If the policy on duplicates weren't so rigidly and coldly enforced it would be a place I've visit frequently to learn.

Instead I avoid it and do not feel bad that it's been superseded by LLMs. Which sucks because good human responses are far more preferable.

apple4ever•1mo ago
I still can't even get enough points to answer questions on some of their boards, despite me having a good answer to an unanswered question!

Screw them.

rich_sasha•1mo ago
Add to that weird and counterproductive rules. Can't ask questions about framework selection on programming sites. Can't ask for gear recommendations on outdoor sites. Can't ask counterfactual questions on politics site. On history sites you can only ask questions after extensive research. If an obscure subsite of Wikipedia half-answers something vaguely related, the question gets closed (or at least you get angry comments).

It's weird how SE turned itself into a site for not answering questions!

jbrooks84•1mo ago
Does anyone use these sites anymore?
biglyburrito•1mo ago
When I do use them, I always get there using LLM queries via Kagi Assistant. And when I get there, I don't spend more than a minute looking for the info that was presented by the LLM summary. I don't spend time as a contributor to review posts anymore.
biglyburrito•1mo ago
lol, more garbage I'll never see thanks to uBlock Origin, which everyone should be using at this point.

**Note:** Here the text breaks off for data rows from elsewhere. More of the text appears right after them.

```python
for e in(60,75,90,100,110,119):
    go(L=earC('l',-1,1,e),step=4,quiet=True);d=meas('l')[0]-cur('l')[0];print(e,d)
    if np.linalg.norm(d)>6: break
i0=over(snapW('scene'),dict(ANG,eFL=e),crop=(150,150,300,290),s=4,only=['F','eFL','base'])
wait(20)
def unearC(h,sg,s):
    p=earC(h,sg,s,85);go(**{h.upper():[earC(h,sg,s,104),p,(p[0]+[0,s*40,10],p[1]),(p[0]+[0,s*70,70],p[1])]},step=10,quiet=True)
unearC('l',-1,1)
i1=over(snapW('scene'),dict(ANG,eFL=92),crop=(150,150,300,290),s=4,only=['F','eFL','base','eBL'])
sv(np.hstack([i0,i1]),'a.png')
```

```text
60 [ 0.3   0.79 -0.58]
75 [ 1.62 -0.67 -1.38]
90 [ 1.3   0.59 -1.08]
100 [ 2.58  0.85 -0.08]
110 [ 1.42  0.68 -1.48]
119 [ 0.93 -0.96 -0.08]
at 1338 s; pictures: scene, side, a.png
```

https://github.com/gorhill/uBlock?tab=readme-ov-file#ublock-...

_aavaa_•1mo ago
What they should have released, over a decade ago, was a plugin for ides so we could search for queries directly from there.
user3939382•1mo ago
Ah yes, “ads” the manager’s swan song for any failing model.

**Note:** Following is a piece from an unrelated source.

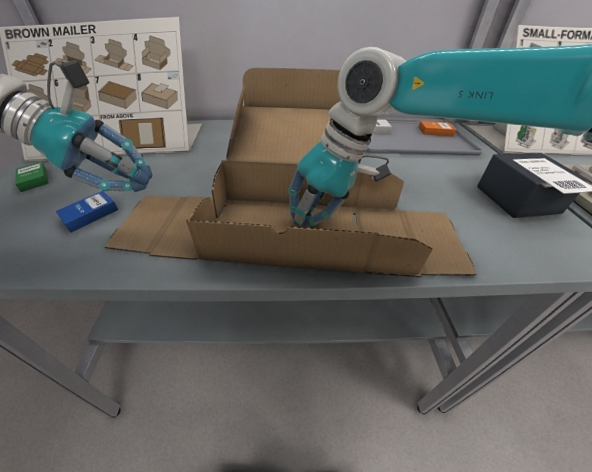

Given how ruthlessly this site treated everyone when it was relevant, not a single tear will be shed when the front page is a letter from the founder.

eithed•1mo ago
I understand that SE needs to make money, but I find it fascinating how voluntary content (both questions, answers and moderation) is being monetised. Should I ask for percentage of ads income when my questions / answers are viewed?
mrweasel•1mo ago
There has to be some price tag associated with running Stack Overflow, but I wonder if it's within the range of something a collective could manage.

More and more I think we need volunteer projects running the things we depend on the most. Community driving email, forums, social networks and Q&A sites like Stack Overflow. A community driven Stack Overflow could still run a job board, or have the C# section be "Sponsored by Microsoft", or run a Jetbrains ad. If you only have to pay for hosting, then you need less ad revenue.

immibis•1mo ago
Stack Overflow famously ran on a half-rack of servers, duplicated in two locations for redundancy. This stopped when they got acquired by a cloud company - they were moved into the cloud. But it's clearly both possible and not too expensive.

I see prices around me for $500-ish/month for half-rack colo. Of course you have to bring your own servers if using this option.

runamuck•1mo ago
Targeted Ads done correctly provide value. I found my favorite clothing company, for example, thanks to an Insta ad. I also appreciate well crafted copy. Mindless firehose ads, however, aggravate me. (I use Kagi).
hagbard_c•1mo ago
Looks quite blockable using a bit of scripting hunting for blocks with 'Sponsored' and 'Report this ad' in them. If it isn't it is just the end for these sites, ads begone.